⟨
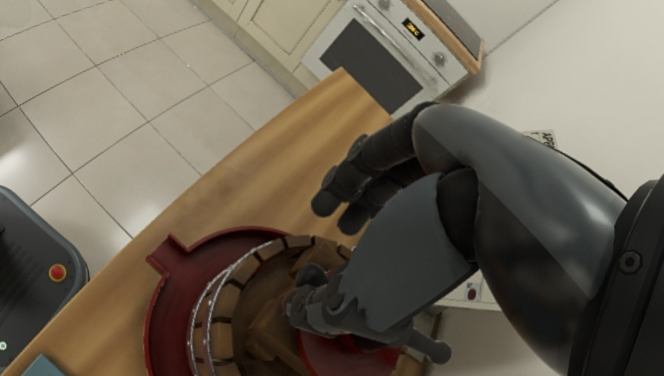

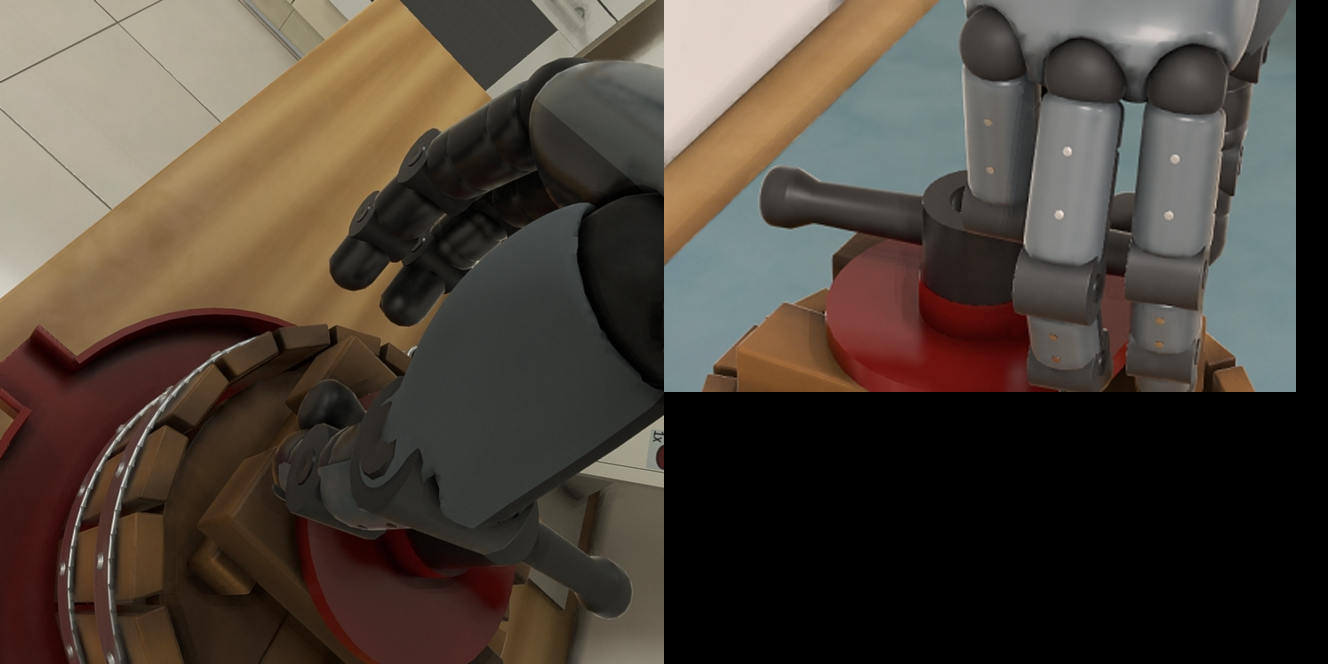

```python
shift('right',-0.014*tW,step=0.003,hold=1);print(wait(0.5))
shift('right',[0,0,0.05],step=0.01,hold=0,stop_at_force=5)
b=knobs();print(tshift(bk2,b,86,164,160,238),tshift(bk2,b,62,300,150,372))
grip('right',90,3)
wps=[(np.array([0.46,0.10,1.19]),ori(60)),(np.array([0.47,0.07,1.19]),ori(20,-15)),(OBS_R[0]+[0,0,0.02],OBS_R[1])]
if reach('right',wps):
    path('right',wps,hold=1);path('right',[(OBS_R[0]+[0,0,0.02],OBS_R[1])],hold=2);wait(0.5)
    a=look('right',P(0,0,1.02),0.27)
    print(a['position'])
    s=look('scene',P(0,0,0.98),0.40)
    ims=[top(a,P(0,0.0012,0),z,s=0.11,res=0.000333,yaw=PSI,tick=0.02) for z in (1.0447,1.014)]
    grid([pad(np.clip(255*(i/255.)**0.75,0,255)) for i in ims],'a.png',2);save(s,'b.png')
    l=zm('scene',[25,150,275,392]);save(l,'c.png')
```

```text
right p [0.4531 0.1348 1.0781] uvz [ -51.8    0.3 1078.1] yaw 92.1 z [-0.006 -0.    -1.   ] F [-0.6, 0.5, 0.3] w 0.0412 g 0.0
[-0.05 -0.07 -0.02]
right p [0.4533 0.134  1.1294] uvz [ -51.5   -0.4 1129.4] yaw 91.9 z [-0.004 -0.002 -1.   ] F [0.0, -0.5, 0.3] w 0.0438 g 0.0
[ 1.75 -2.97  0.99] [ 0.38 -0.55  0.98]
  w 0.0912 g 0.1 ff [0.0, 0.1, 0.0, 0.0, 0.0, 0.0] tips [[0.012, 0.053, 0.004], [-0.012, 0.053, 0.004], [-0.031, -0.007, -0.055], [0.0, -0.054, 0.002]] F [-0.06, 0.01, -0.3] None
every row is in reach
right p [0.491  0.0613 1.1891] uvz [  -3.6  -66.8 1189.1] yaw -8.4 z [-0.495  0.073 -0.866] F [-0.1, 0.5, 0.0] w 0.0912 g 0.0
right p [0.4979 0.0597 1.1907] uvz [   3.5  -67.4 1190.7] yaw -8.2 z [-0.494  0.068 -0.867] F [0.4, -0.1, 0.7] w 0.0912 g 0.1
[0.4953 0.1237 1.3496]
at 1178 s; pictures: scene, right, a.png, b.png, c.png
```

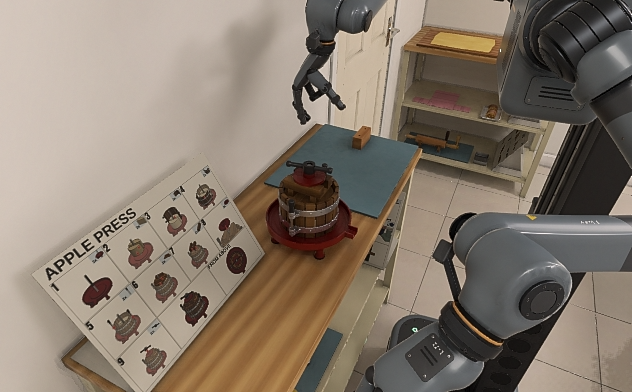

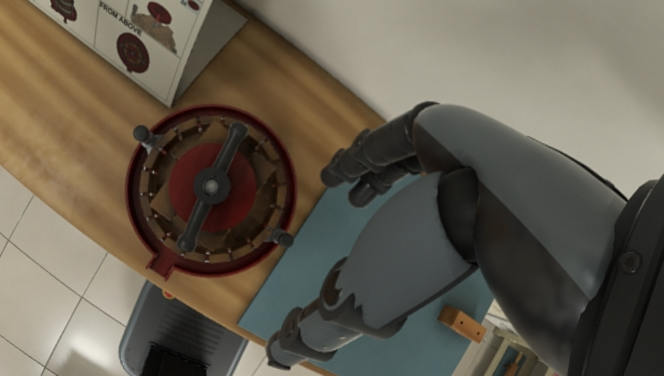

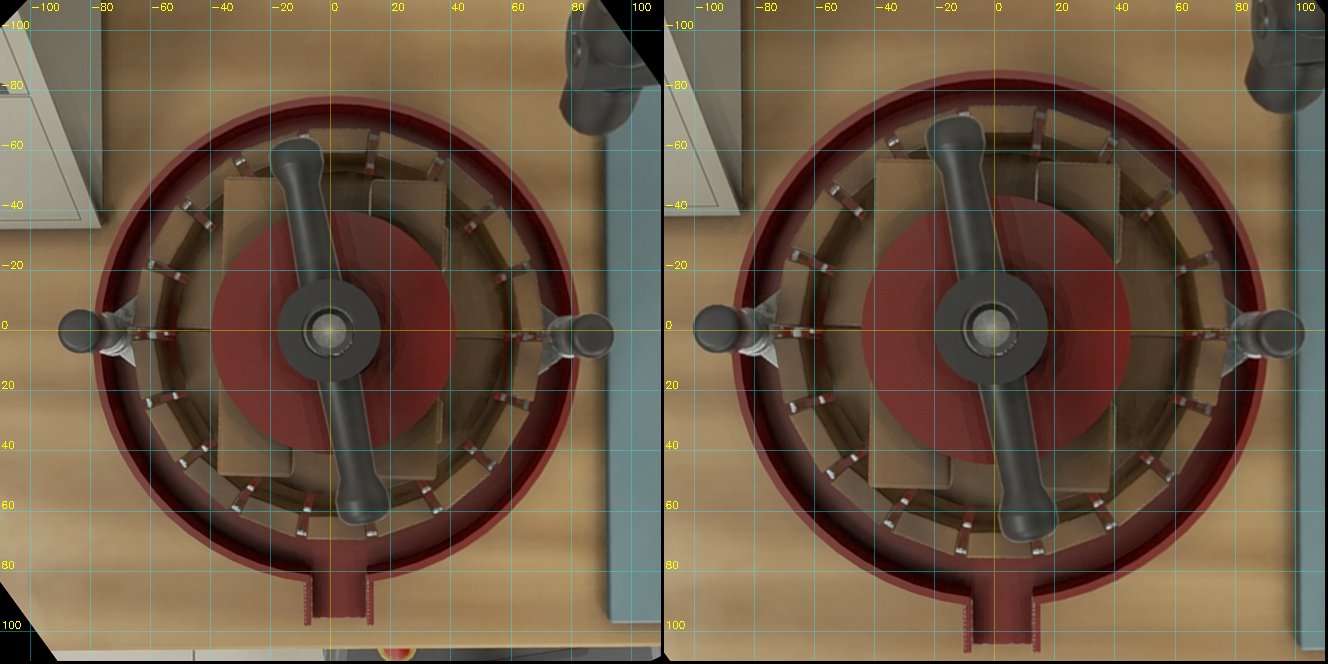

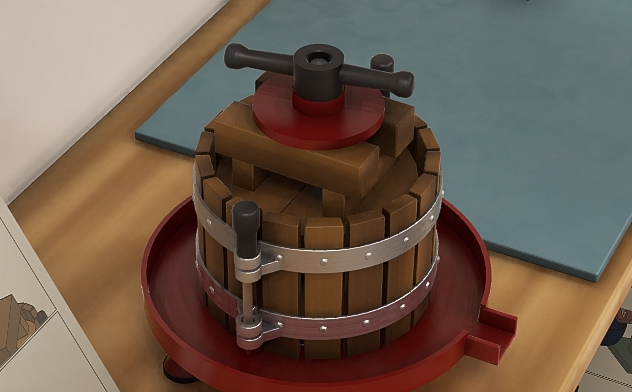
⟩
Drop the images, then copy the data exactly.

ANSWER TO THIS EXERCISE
```python
shift('right',-0.014*tW,step=0.003,hold=1);print(wait(0.5))
shift('right',[0,0,0.05],step=0.01,hold=0,stop_at_force=5)
b=knobs();print(tshift(bk2,b,86,164,160,238),tshift(bk2,b,62,300,150,372))
grip('right',90,3)
wps=[(np.array([0.46,0.10,1.19]),ori(60)),(np.array([0.47,0.07,1.19]),ori(20,-15)),(OBS_R[0]+[0,0,0.02],OBS_R[1])]
if reach('right',wps):
    path('right',wps,hold=1);path('right',[(OBS_R[0]+[0,0,0.02],OBS_R[1])],hold=2);wait(0.5)
    a=look('right',P(0,0,1.02),0.27)
    print(a['position'])
    s=look('scene',P(0,0,0.98),0.40)
    ims=[top(a,P(0,0.0012,0),z,s=0.11,res=0.000333,yaw=PSI,tick=0.02) for z in (1.0447,1.014)]
    grid([pad(np.clip(255*(i/255.)**0.75,0,255)) for i in ims],'a.png',2);save(s,'b.png')
    l=zm('scene',[25,150,275,392]);save(l,'c.png')
```

```text
right p [0.4531 0.1348 1.0781] uvz [ -51.8    0.3 1078.1] yaw 92.1 z [-0.006 -0.    -1.   ] F [-0.6, 0.5, 0.3] w 0.0412 g 0.0
[-0.05 -0.07 -0.02]
right p [0.4533 0.134  1.1294] uvz [ -51.5   -0.4 1129.4] yaw 91.9 z [-0.004 -0.002 -1.   ] F [0.0, -0.5, 0.3] w 0.0438 g 0.0
[ 1.75 -2.97  0.99] [ 0.38 -0.55  0.98]
  w 0.0912 g 0.1 ff [0.0, 0.1, 0.0, 0.0, 0.0, 0.0] tips [[0.012, 0.053, 0.004], [-0.012, 0.053, 0.004], [-0.031, -0.007, -0.055], [0.0, -0.054, 0.002]] F [-0.06, 0.01, -0.3] None
every row is in reach
right p [0.491  0.0613 1.1891] uvz [  -3.6  -66.8 1189.1] yaw -8.4 z [-0.495  0.073 -0.866] F [-0.1, 0.5, 0.0] w 0.0912 g 0.0
right p [0.4979 0.0597 1.1907] uvz [   3.5  -67.4 1190.7] yaw -8.2 z [-0.494  0.068 -0.867] F [0.4, -0.1, 0.7] w 0.0912 g 0.1
[0.4953 0.1237 1.3496]
at 1178 s; pictures: scene, right, a.png, b.png, c.png
```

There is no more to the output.